Bahjat al-Fouad est l’un des deux centres de réhabilitation iraquiens soutenus dans le cadre d’un projet de l’Union européenne intitulé « Programme pour la protection des détenus et des victimes de la torture », qui est mis en œuvre par l’UNOPS.
Depuis 2008, plus de 4000 victimes de la torture et de la violence ont sollicité un soutien professionnel auprès de ces deux centres afin de surmonter des expériences traumatisantes.
Les spécialistes du domaine médical ont recours à la physiothérapie et aux médicaments pour traiter les blessures; les psychothérapeutes, eux, organisent des séances d’accompagnement et se penchent sur les souvenirs traumatisants réprimés.
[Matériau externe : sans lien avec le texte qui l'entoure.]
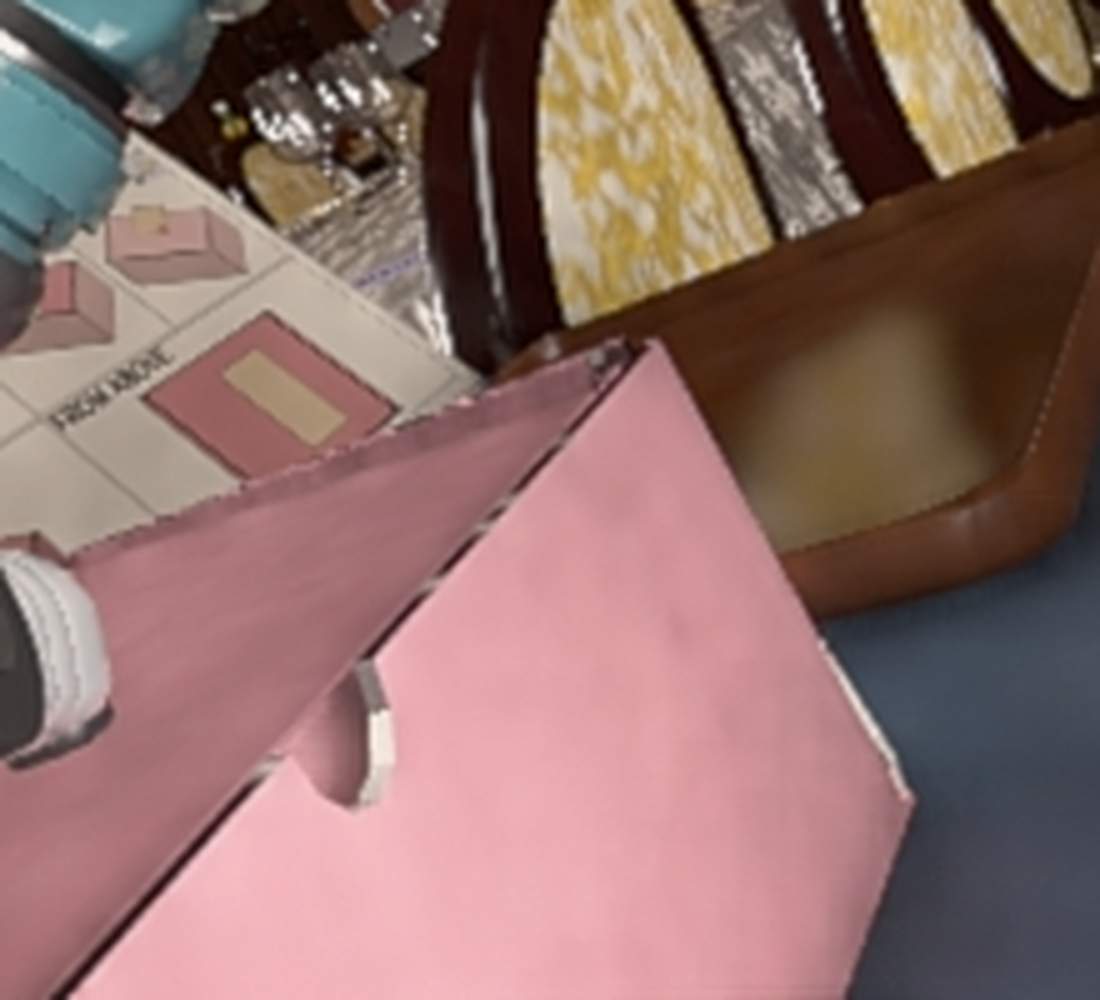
Ce centre se veut en outre un système de soutien visant à redonner confiance aux victimes et à développer leurs qualifications au moyen de formations professionnelles.
Les séances d’accompagnement ne s’adressent pas qu’aux victimes, mais également aux membres de leur famille. En effet, les proches des victimes de torture souffrent souvent de traumatismes secondaires et sont parfois exposés à une violence familiale, conséquence à long terme du traumatisme subi par les victimes. « L’acte de torture est irréversible, mais il est possible d’en prévenir les répercussions, qui peuvent être néfastes pour les membres de la famille, qui comptent aussi parmi les victimes de cette pratique immorale », explique M. Hussein.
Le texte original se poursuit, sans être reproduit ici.